I have been teaching Advanced Calculus at the University of Pittsburgh for many years. The course is intended both for advanced undergraduate students and the first year graduate students who have to pass the Preliminary Exam. This is a difficult course as you can see from the problems that we have on our exam:
http://www.mathematics.pitt.edu/graduate/graduate-handbook/sample-preliminary-exams
What bothers me quite a lot is the lack of a good collection of problems for functions of several variables. There are plenty of excellent collections for functions of one variable and for metric spaces, but there is almost nothing regarding good problems for functions of several variables. The only exception that I know is:
P. N. de Souza, J.-N. Silva, Berkeley problems in mathematics. Third edition. Problem Books in Mathematics. Springer-Verlag, New York, 2004.
This is an amazing collection of problems covering many areas of mathematics and what is important the problems have complete solutions.
Question. Do you know a good collection of problems for functions of several variables?

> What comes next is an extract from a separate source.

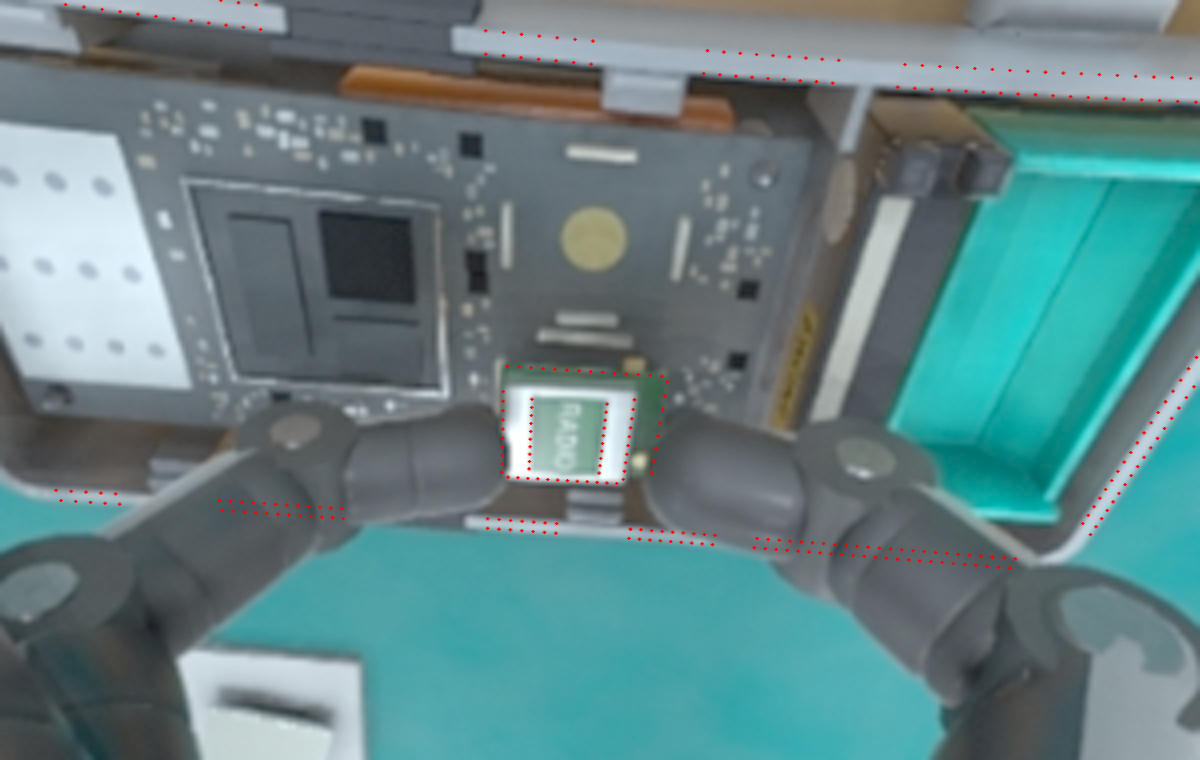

By this I mean a collection of problems that require deep understanding of the problem rather than a standard application of formulas and theorems. I believe that most of the problems in our Preliminary Exam in Analysis fell into this category. Ideally, I would prefer to have a collection with solutions or hints, as it would be very helpful for students (and for me as well).
There are many non published collections of problems available online. I am also interested in links to such collections.
While this might seem as a question that is not research level, I think otherwise. We teach Advanced Calculus to students and if we want them to be ready to do research in Analysis, we need to teach them with such problems.
Edit. I actually knew all the references listed in the answers. Clearly, the answers show that there is no good source of "ready to use" problems in Advanced Calculus of several variables.